Picture: BLOOMBERG/WALDO SWIEGERS
Picture: BLOOMBERG/WALDO SWIEGERS

If it felt like tectonic plates shifted last week, it might be because they finally did. In two remarkable days, the government apparently embraced privatisation (in the case of SAA), while President Cyril Ramaphosa dramatically increased the generation cap for power production independent of Eskom, which could help to alleviate the prolonged power crisis.

Now, South Africans prone to premature optimism have been badly scalded before, but could these two events be the kind of growth-inducing game-changers the country has been craving?

The caveat, as always, is that these are the decisions of an ANC-led government, for which the national interest has, for years, been subordinate to what’s best for the party, and in particular, the pockets of avaricious officials.

And in the case of SAA, the "deal" immediately raises as many questions as answers. For example, how much capital will be needed; who is supplying it; and why have the buyers not completed their due diligence? Also, who else was invited to bid — and what did they offer?

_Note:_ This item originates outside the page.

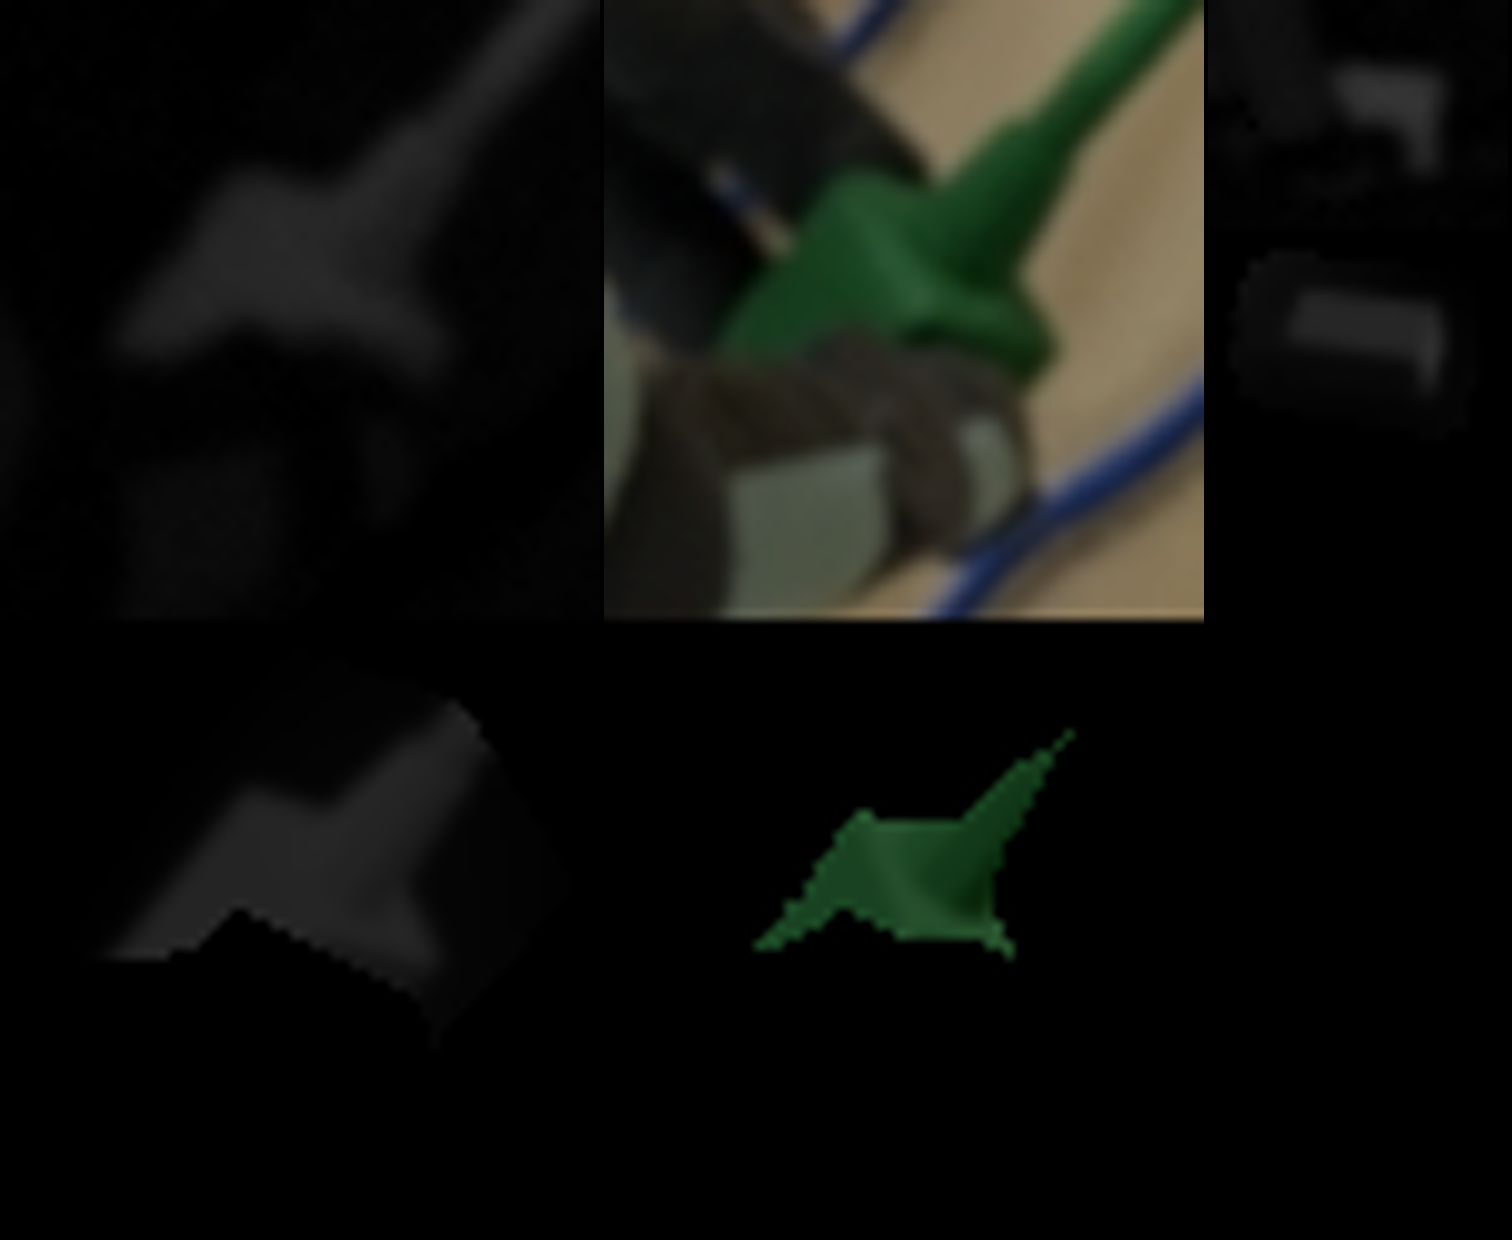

This is, after all, a recently bankrupt airline operating in one of the most fraught industries in the world. That the consortium gets to assume an entity with no historical debt means that, at this stage, it stands to rake in 51% of all future upside, while taxpayers have had to stump up all the airline’s considerable liabilities — R14bn in terms of a prolonged business rescue process.

Then again, to find anyone willing to take the smouldering wreck of SAA off the government balance sheet, save jobs and cut losses is perhaps the best possible deal that could be struck.

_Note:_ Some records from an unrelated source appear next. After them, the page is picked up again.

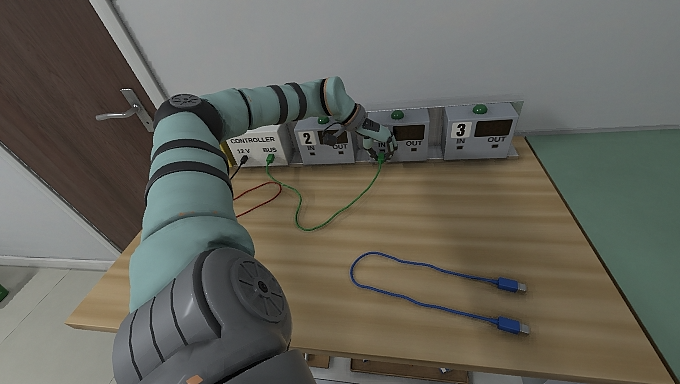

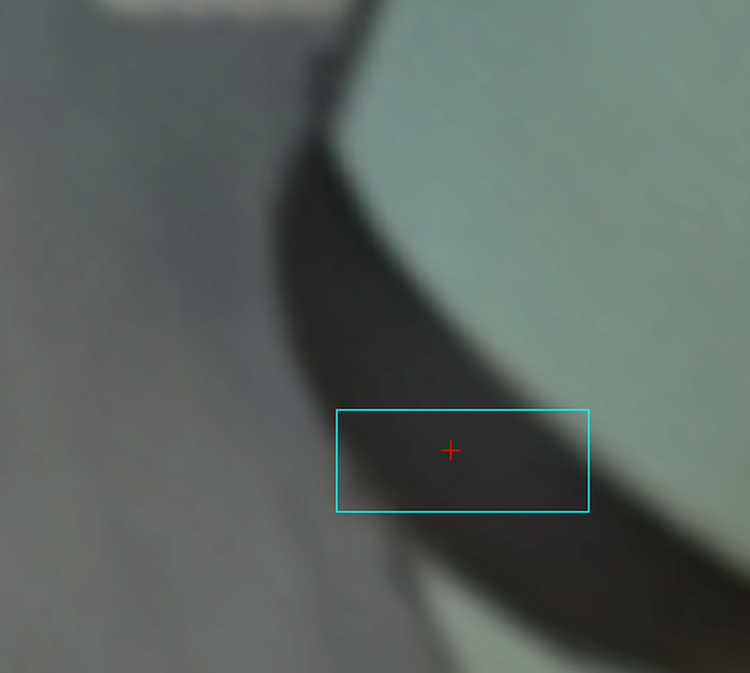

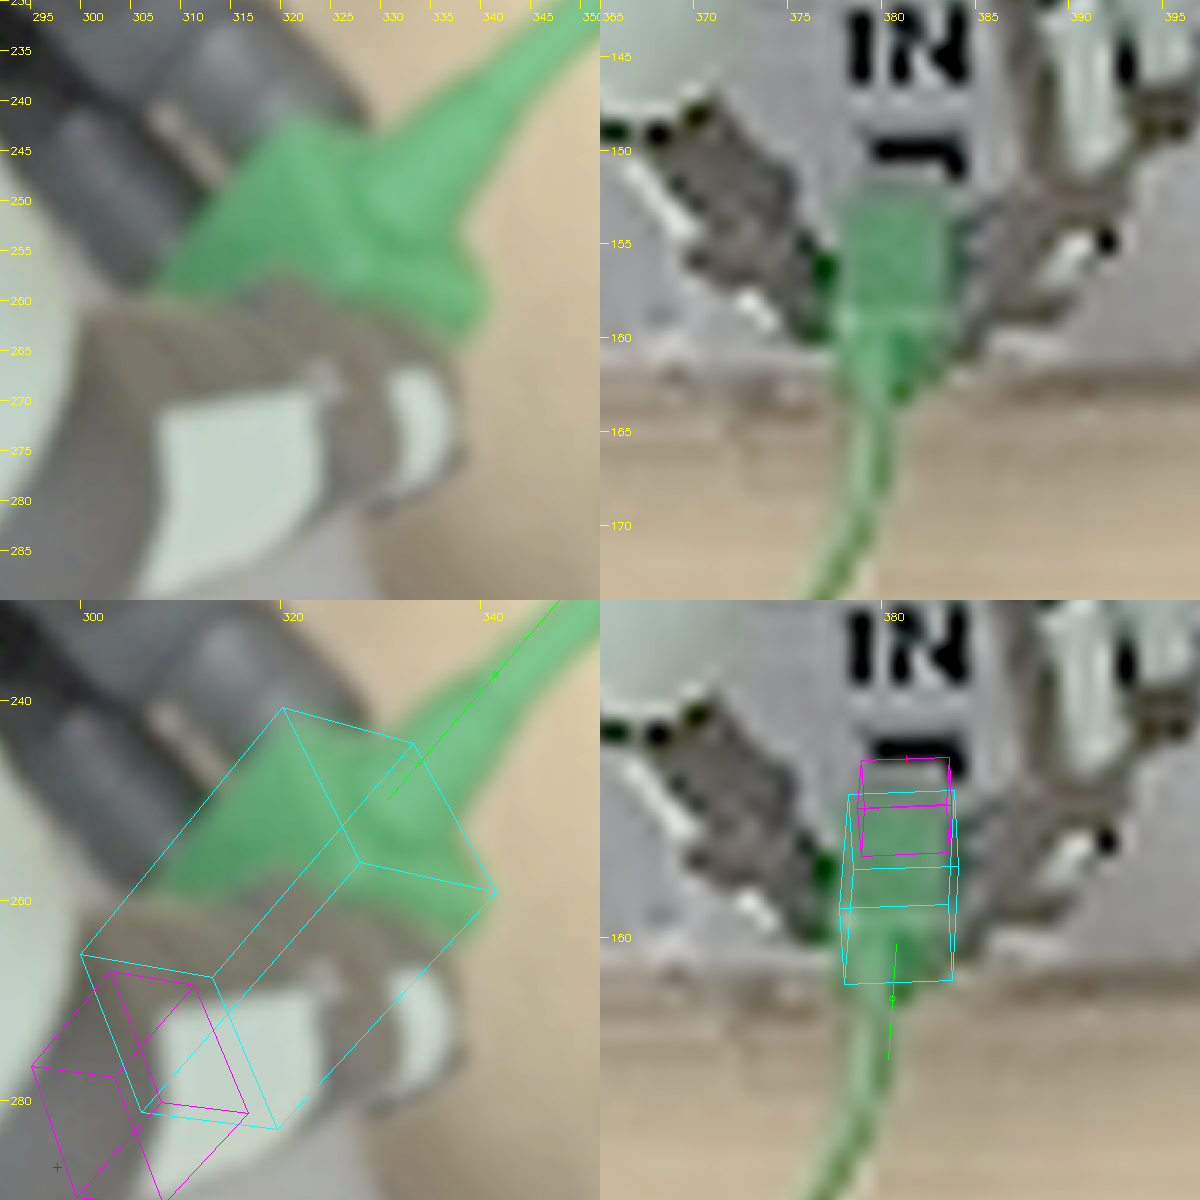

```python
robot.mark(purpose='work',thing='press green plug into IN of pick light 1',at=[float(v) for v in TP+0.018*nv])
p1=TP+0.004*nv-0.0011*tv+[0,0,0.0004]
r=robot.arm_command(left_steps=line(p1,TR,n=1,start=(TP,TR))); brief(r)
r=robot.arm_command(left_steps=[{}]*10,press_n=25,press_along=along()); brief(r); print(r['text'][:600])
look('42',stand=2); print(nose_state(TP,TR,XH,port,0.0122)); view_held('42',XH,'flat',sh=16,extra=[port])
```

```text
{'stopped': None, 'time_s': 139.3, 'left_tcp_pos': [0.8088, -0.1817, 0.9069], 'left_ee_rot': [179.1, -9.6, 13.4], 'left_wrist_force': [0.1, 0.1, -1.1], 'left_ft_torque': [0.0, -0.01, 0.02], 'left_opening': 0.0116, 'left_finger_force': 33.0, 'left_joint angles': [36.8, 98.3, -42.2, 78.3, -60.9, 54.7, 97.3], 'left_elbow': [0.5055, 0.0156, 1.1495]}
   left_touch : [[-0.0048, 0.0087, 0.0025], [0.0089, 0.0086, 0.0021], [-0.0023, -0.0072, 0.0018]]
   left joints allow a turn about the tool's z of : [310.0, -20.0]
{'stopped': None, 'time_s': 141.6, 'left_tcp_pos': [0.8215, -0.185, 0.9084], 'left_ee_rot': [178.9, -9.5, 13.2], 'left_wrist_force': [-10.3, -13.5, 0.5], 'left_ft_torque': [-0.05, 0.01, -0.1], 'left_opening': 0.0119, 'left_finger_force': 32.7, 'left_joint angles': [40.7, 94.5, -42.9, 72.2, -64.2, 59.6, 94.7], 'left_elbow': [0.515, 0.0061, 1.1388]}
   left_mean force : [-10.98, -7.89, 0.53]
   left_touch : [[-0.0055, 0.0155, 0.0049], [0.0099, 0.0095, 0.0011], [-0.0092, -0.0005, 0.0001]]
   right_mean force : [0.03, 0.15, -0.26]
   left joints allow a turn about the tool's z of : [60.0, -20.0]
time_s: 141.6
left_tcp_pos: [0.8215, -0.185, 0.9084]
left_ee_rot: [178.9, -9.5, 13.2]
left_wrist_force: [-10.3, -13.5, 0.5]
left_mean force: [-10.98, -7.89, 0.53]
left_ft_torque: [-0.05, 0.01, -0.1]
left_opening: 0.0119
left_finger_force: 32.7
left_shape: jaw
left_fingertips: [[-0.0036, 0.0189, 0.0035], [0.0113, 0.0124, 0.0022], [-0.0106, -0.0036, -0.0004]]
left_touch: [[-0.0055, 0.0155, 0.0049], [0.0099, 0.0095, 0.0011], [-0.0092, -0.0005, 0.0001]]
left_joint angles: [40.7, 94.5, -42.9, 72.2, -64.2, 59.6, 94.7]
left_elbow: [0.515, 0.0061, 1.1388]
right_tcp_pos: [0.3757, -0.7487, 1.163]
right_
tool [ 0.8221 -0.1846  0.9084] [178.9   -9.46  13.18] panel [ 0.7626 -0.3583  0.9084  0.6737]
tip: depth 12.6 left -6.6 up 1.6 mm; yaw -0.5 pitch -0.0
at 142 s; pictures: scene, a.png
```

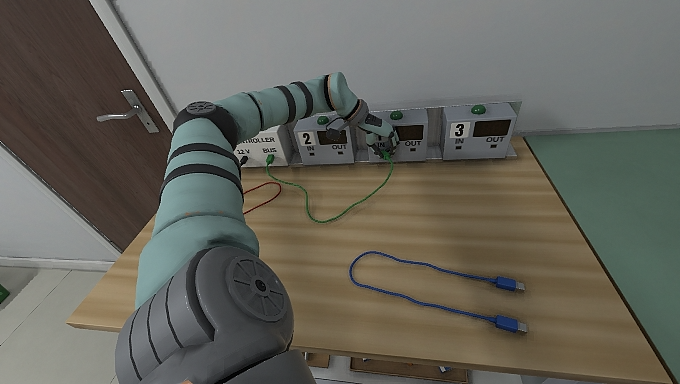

It’s tempting to succumb to waves of relief that something remotely commercial has been struck, until you recall that had the government backed Vuyani Jarana’s merger with the highly rated Ethiopian Airlines in 2019, the money spent on SAA’s bailout could have been ploughed into SA’s decrepit rail system, say, or our vaccination rollout, or even our crumbling municipalities.

On the other hand, the move to allow companies to produce up to 100MW of their own power and, more importantly, send any surplus to the national grid, indicates that Operation Vulindlela, the joint initiative between the presidency and the National Treasury, may be more than just a nifty-sounding "task team" whose sole achievement will be swilling litres of coffee.

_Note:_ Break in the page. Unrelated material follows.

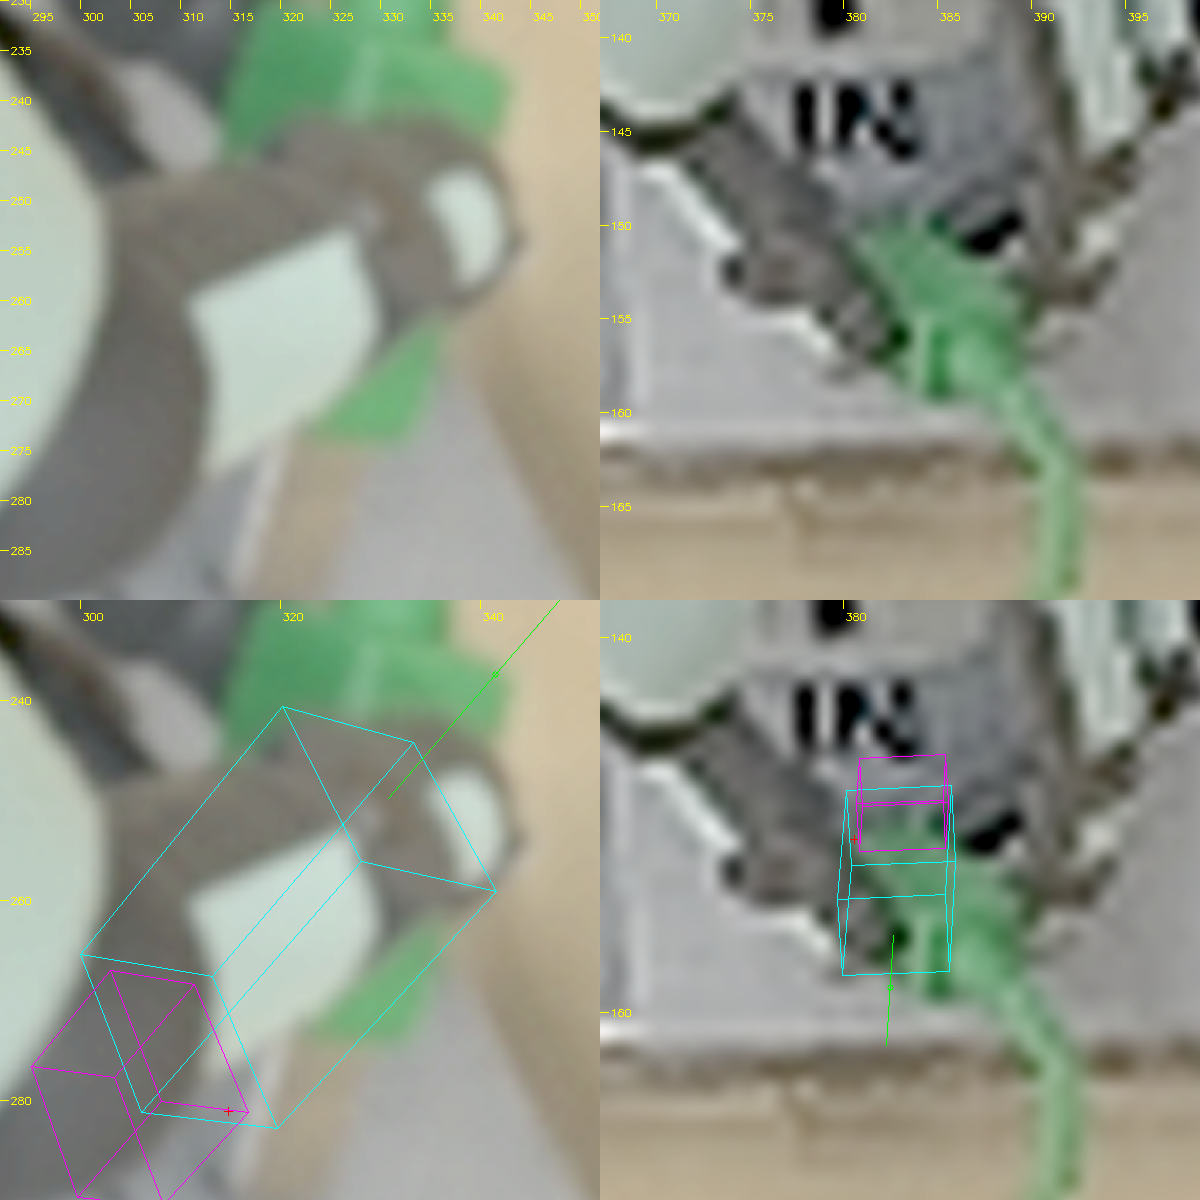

Indications are, however, that Ramaphosa pulled rank on mineral resources & energy minister Gwede Mantashe to make this happen — so it’ll be interesting to see whether the amendments to effect this grand energy liberalisation are completed in the 60 days that the president has given himself. A week, we’d argue, would show the state is serious when it says that load-shedding presents a "massive" risk to the economy. Then again, these blackouts are 13 years old.

As University of Cape Town energy expert Anton Eberhard said last week, the increase in the self-generation cap has to be accompanied by a willingness to liberalise the energy sector from other departments — notably the National Energy Regulator of SA and Mantashe’s ministry.

Business Leadership SA describes the developments as signals that the government is willing to "break from orthodoxy" and "shift the structure of our economy". They show it is "serious [about] holding up its side of the bargain in the agreed economic recovery plan to get SA growing again".

That it has come so late in the day, and at so much needless economic cost, means that while we may applaud the long-awaited action, the real gratitude should come from the dithering state, that it has been given this long by a placid electorate to get moving.